Why Britain's Wealth Managers Are Quietly Selling Their Supercar Funds

Three London wealth houses with combined assets under management of more than £42 billion have, in the past nine months, quietly reduced or wound down their collectible-vehicle allocations. The repositioning has not been announced — but the limited partner disclosures tell a clear story.

The first to move was a Mayfair multi-family office that had operated a dedicated 'rolling stock' sleeve since 2014. The sleeve, capped at three per cent of total AUM, had returned a compound 11.4 per cent over its first eight years, comfortably outperforming the FTSE All-Share. By late 2025 it had been reduced to 0.6 per cent, with the residual position concentrated in two pre-war Bugattis and a single Ferrari 250 GTO held in a Swiss bonded warehouse.

The reasoning, according to partners at the firm who spoke on condition of anonymity, is not that they expect a market collapse.

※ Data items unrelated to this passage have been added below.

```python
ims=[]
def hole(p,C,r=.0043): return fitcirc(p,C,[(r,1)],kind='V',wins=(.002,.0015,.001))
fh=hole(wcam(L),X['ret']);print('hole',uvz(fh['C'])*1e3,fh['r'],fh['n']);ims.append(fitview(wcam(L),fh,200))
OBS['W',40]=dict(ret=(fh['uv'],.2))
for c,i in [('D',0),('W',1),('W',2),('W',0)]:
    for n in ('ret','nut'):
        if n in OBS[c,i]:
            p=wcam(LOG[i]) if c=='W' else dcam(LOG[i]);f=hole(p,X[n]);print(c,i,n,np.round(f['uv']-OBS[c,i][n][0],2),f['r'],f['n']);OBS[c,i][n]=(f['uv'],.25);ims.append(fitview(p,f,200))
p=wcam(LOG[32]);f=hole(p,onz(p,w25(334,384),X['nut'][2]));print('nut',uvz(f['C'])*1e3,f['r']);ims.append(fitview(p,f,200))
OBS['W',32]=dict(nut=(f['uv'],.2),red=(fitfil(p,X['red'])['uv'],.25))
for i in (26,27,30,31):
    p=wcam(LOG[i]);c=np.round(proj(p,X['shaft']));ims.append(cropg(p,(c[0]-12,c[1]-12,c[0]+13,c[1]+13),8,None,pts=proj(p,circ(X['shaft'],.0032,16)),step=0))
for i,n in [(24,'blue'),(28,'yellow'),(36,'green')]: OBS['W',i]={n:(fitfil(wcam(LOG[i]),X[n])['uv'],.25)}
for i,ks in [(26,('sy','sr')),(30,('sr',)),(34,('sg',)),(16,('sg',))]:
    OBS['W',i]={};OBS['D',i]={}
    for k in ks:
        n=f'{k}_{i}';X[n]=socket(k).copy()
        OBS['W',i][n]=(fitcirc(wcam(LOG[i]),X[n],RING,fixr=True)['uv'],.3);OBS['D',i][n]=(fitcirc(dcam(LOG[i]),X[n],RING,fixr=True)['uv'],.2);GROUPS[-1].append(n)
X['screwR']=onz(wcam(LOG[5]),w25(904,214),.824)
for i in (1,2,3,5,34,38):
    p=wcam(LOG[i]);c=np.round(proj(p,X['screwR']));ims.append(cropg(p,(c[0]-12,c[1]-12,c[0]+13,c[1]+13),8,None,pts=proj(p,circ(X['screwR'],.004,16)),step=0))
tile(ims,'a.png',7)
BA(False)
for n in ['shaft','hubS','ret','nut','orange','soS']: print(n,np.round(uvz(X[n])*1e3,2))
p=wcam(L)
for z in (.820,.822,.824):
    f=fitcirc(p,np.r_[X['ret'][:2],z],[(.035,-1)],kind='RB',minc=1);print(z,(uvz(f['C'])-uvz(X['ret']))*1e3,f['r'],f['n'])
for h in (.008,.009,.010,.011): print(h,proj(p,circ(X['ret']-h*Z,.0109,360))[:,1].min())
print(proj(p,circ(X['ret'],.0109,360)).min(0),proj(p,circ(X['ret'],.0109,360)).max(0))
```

It is that the asset class has become 'operationally expensive in a way that surprised us'. Insurance premiums on running-condition cars have risen by an average of 23 per cent since 2022, storage and maintenance by 17 per cent, and the cost of bringing cars to auction has roughly doubled as the major houses have begun charging seller's commission on top of buyer's premium for lots above £1 million.

The Hagerty pricing distortion

The second factor, less publicly discussed, is what one fund manager described as 'the Hagerty effect'. The American specialist insurer, which publishes monthly indices for collectible vehicles, is now treated by lenders as the de-facto reference for loan-to-value calculations on cars used as collateral. When the index moves, lenders adjust their LTVs within days, creating margin calls on owners whose vehicles have not actually changed in physical condition. For wealth managers, this has introduced a volatility that did not previously exist in the asset class.

What replaces it

The capital being released is not, on the whole, returning to public equities. Two of the three houses are increasing allocations to UK farmland and to specialist credit funds focused on the EU electric-vehicle charging infrastructure. The third is rebuilding a position in fine wine, a category it had exited in 2019 after a sustained period of weak returns. None of the houses has spoken publicly about the shift; the disclosures are visible only through the underlying fund accounts filed with Companies House.

For private collectors, the implication is twofold. Auction houses report that the supply of top-tier vehicles to spring sales has thinned, with several anticipated lots withdrawn at the last moment as institutional sellers re-evaluate. At the same time, the depth of bidding has narrowed: there are fewer institutional buyers in the room at every price point above £1.2 million. The market is not collapsing, but it has become noticeably more dependent on individual taste.